During the last general assembly of FEFAC in Brussels, President Patrick Vanden Avenne stated that "the European feed industry is fully committed to support the competitiveness and sustainability of livestock production in the EU and at the global level, thus contributing to global food security, pointing to the need for more proactive, flexible market management measures to maintain the viability of the EU feed supply."
The extremely volatile grain and protein markets show how well feed manufacturers have made use of co-products’ nutritional value – provided they are safe for both animals and humans. With bio-fuel production from rapeseed, for example, France is less dependent on protein importation than other member states.
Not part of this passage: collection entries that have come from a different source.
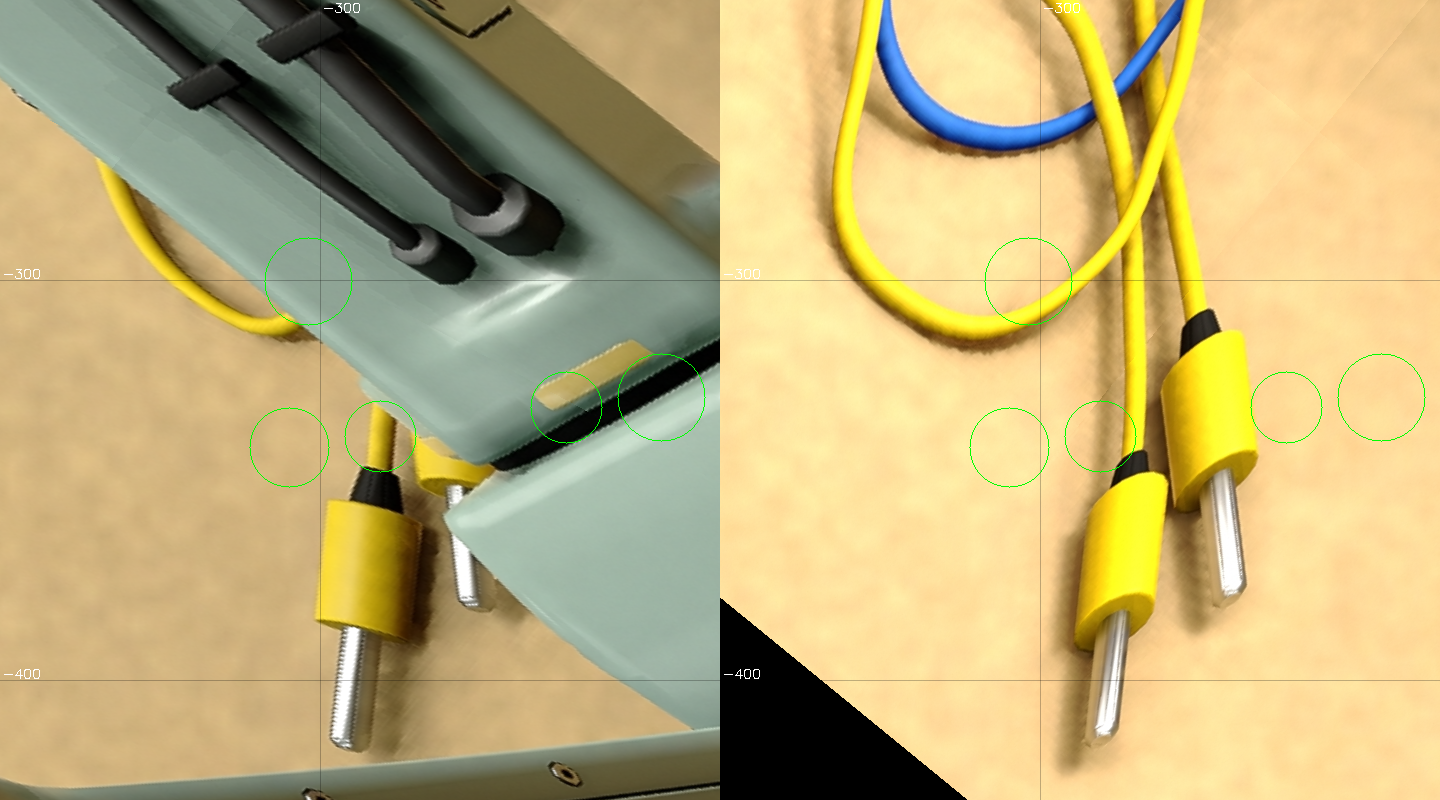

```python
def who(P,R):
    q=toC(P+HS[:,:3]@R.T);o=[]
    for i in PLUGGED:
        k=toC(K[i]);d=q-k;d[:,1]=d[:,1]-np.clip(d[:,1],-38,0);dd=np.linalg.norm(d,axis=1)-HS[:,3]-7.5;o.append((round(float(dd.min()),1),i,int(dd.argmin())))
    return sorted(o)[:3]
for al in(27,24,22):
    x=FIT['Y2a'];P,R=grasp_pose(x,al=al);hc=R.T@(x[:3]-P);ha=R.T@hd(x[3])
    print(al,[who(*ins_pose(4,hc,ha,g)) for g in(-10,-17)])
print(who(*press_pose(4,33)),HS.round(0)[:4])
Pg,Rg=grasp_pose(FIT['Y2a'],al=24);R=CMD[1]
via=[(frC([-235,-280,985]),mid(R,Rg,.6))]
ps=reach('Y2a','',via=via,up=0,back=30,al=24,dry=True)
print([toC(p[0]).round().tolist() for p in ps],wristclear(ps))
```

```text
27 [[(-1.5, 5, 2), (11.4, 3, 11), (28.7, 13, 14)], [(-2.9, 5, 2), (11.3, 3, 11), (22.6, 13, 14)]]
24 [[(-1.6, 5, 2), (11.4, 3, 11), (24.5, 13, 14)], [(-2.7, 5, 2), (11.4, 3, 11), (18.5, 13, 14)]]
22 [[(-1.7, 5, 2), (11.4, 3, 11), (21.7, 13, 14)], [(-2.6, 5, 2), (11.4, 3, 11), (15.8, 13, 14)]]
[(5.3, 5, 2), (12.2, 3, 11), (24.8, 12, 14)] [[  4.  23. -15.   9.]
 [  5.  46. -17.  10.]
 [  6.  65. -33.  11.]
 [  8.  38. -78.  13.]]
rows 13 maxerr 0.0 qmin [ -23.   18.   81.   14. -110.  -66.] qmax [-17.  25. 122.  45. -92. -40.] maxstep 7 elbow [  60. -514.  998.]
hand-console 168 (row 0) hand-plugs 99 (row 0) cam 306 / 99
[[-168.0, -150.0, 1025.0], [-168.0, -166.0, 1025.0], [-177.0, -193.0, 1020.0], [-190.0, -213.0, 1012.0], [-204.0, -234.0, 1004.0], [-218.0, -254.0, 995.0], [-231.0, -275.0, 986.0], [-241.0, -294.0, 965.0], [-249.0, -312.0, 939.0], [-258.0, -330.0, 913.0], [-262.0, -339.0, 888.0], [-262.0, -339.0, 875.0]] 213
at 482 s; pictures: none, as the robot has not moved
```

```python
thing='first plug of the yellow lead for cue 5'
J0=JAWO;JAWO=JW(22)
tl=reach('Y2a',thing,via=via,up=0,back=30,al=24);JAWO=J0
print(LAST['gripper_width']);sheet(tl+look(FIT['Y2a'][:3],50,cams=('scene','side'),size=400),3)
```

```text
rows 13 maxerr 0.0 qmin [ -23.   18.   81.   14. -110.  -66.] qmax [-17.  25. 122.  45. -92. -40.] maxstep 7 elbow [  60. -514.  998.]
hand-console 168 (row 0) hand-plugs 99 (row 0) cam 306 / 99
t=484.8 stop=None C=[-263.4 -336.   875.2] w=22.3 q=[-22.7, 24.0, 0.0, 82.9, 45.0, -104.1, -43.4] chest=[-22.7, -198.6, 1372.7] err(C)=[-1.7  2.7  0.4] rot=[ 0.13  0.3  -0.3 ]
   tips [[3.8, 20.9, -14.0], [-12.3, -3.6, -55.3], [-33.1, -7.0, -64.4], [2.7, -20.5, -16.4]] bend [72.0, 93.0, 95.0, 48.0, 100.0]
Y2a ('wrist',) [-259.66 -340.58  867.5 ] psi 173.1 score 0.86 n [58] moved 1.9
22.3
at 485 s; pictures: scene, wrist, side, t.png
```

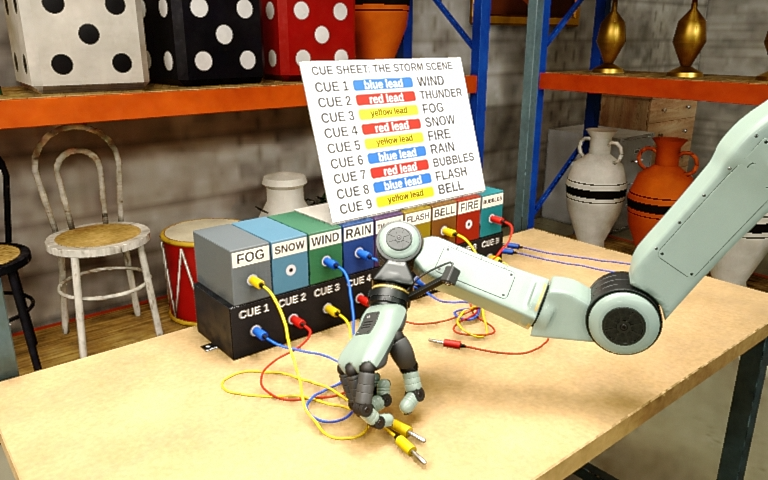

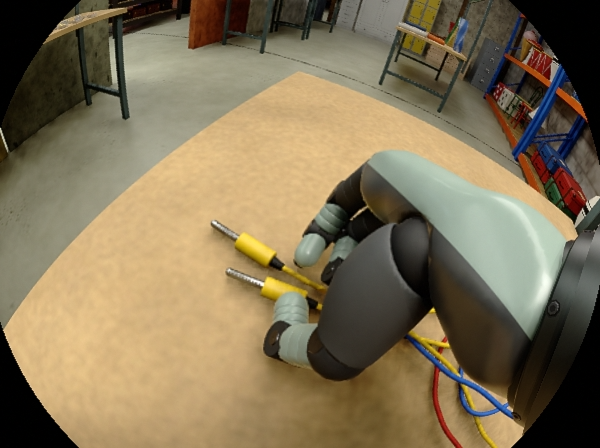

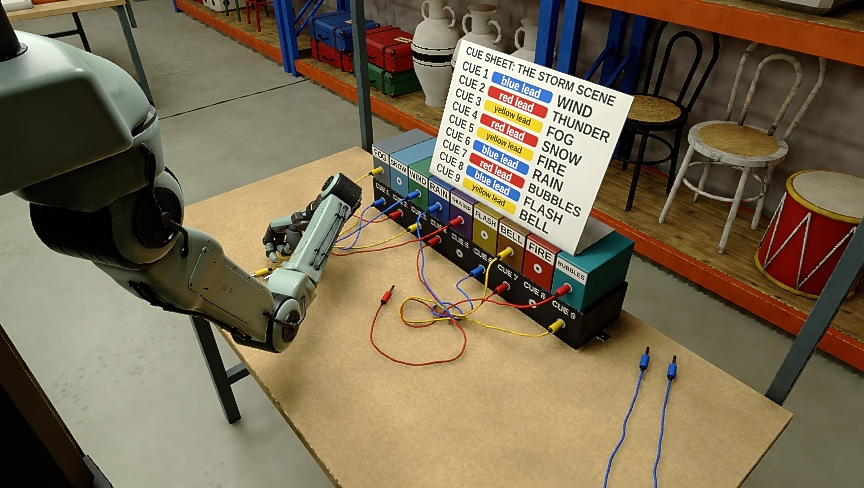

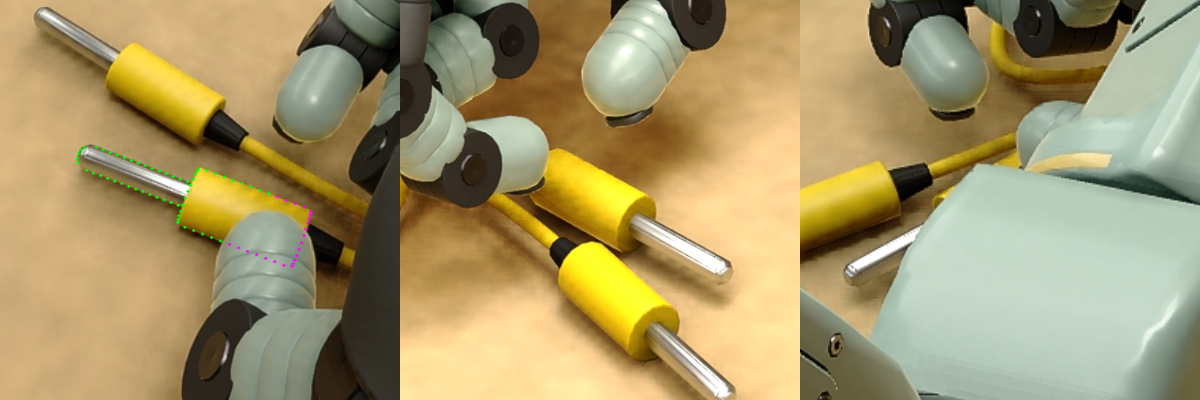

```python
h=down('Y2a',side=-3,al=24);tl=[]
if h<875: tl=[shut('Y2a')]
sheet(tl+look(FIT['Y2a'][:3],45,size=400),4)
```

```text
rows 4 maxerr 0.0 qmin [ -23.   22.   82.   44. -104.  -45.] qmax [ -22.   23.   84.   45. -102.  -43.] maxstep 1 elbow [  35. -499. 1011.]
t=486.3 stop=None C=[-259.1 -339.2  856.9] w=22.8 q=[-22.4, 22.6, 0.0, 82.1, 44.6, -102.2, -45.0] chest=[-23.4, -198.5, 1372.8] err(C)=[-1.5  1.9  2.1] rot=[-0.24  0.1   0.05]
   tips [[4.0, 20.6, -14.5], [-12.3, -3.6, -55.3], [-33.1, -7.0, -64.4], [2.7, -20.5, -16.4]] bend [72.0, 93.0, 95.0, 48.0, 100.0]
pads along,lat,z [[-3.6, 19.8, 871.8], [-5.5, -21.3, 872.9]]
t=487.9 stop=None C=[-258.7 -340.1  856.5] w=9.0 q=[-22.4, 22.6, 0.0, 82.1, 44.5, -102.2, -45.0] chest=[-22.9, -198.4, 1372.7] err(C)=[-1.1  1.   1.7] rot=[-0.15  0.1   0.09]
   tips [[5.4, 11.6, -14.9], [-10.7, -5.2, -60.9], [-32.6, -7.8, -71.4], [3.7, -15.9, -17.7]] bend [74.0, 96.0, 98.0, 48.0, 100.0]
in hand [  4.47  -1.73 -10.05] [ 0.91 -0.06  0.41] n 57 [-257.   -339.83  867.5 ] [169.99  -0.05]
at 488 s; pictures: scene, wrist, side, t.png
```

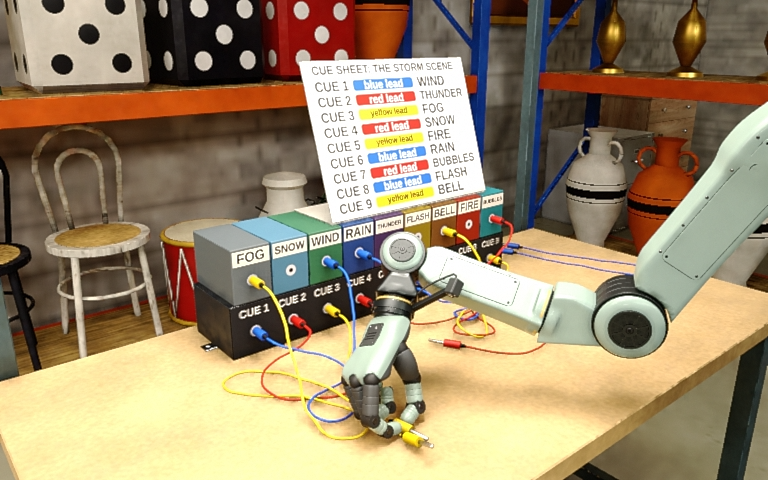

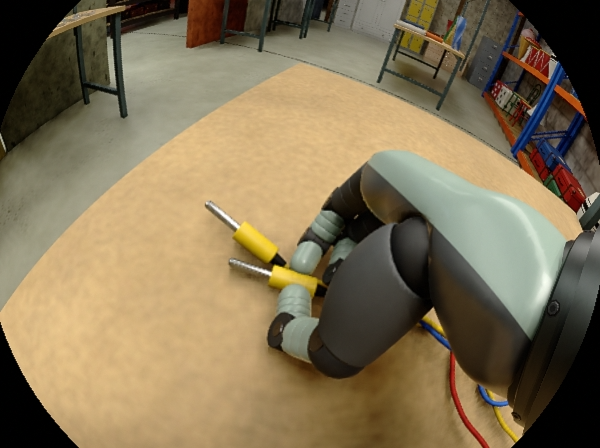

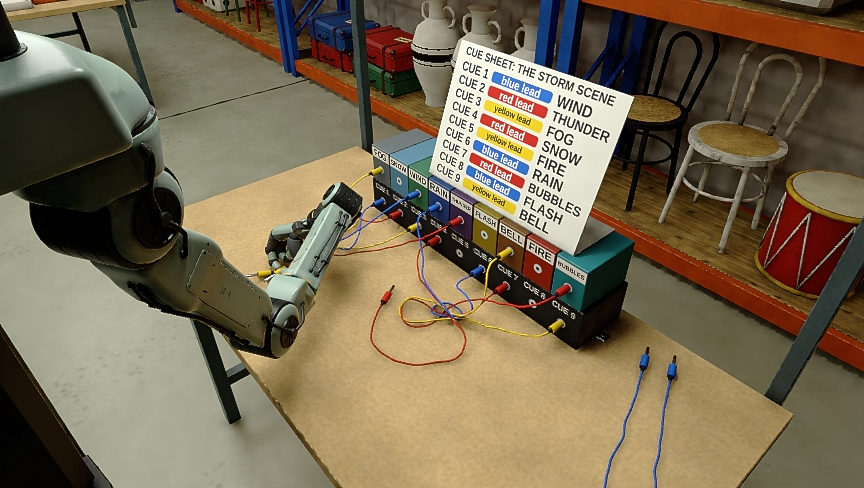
However, protein potential has not fully realized. The feedban is still in force, which means that no animal proteins are authorized for feed apart from milk products and some very specific animal products. The European Commission wants to return to non-ruminant processed animal proteins that are safe and controlled with the exclusion of any intra-species recycling. The European process of feedban lifting began and will probably advance this summer if the Standing Committee votes for an agreement in aqua feed (not to be enforced before 2013 if passed). The French, English and German representatives are against this development as they come (mostly the French an English representatives) from the countries most traumatized by the Mad Cow Disease crisis at the beginning of the twenty-first century.
Another source of protein might be found in former foodstuffs. With the current policy debate about the common agricultural policy reform proposals’ goal of improving resource efficiency and competitiveness, FEFAC members are keen to know the rules for food waste management, including the legal situation of “former foodstuffs.” In the UK for example, former foodstuffs amount to 500,000 metric tons and come from areas such as bread, dairy and chocolate/confectionary production. Twenty foodstuffs processors have been identified. The potential to be validated by the feed industry seems huge.
A move such as this would give back to the feed industry its ability to locate and validate all nutritional sources. However, society’s demands mustn’t be ignored; the feed industry can’t just say “it’s good for you and for the planet,” it must prove it with scientific argumentation. However the term “scientific” is not to be understood only from a technical point of view; social sciences are also a science and might provide the industry with the tools necessary to obtain social acceptance.